Life
An Open Letter to My Mom
May 9, 2020 @ 8:37pm
May 9, 2020
An Open Letter to My Mom –
I wish that I could remember all of the things you’ve taught me and told me over the years, because, let’s face it, I won’t always be able to call you up to ask if meat can be re-frozen or when flour can substitute for cornstarch, or what it felt like to watch the moon landing, or where you first saw Bruce Springsteen play when you were in college. I know there are many days when it must feel to you like I rarely listen – which you don’t begrudge me because you know I’m out here being busy trying to do all of the things you always believed I could do whether or not those things were even possible in the world when you brought me into it. But Mom, I have been listening. And watching, observing. Learning from you how to love.

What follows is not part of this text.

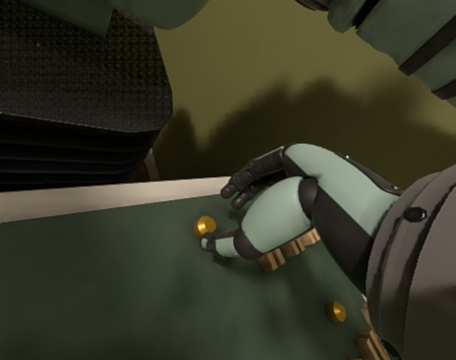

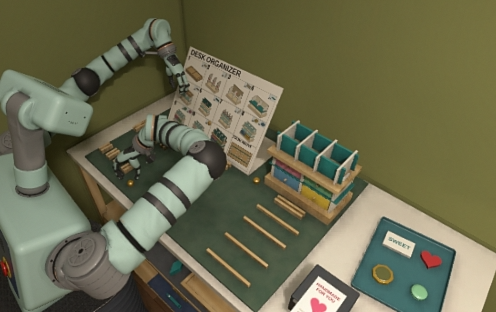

There is evidence that shows the effects of trauma can be passed down in the DNA from one generation to the next. I’m sure that is true. Here I have only a case study to present to support it, but I’d hedge my bets on suggesting the opposite is true, too – that the effects of empathy, kindness, and nurture can be written into the genetic code. I don’t know whether I will ever be a mother, but because of you, I am confident that I would know how to.

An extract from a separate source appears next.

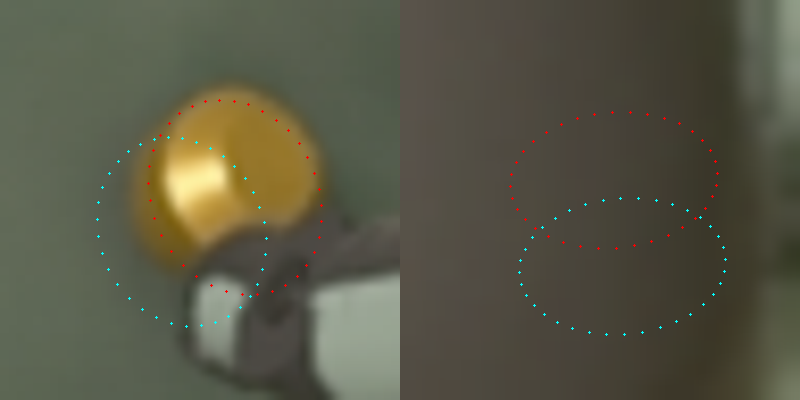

My body and my bones know that French braids are worth waking up extra early for, that any room is a comfort if a candle is lit, and that conversations with plants can be some of the most rewarding. They know that pie dough is always better if it is still stuck in your rings the next day; goldfish deserve burials; and fairies and leprechauns are as important as textbooks and computers. Above all, they know that salt air kisses your skin and mountains can hug you, but home is where you make it. And of course, you can’t win the lottery if you don’t have a ticket.
This world, this existence is a fragile one. You’ve known that better than most, longer than most, which is perhaps why you somehow give so much of yourself with such abandon, while at the same time holding on so tightly. This year, in this now, as your daughter I have only one request: be kind to yourself. Show yourself the same love you have shown me, and please believe me when I say you deserve it.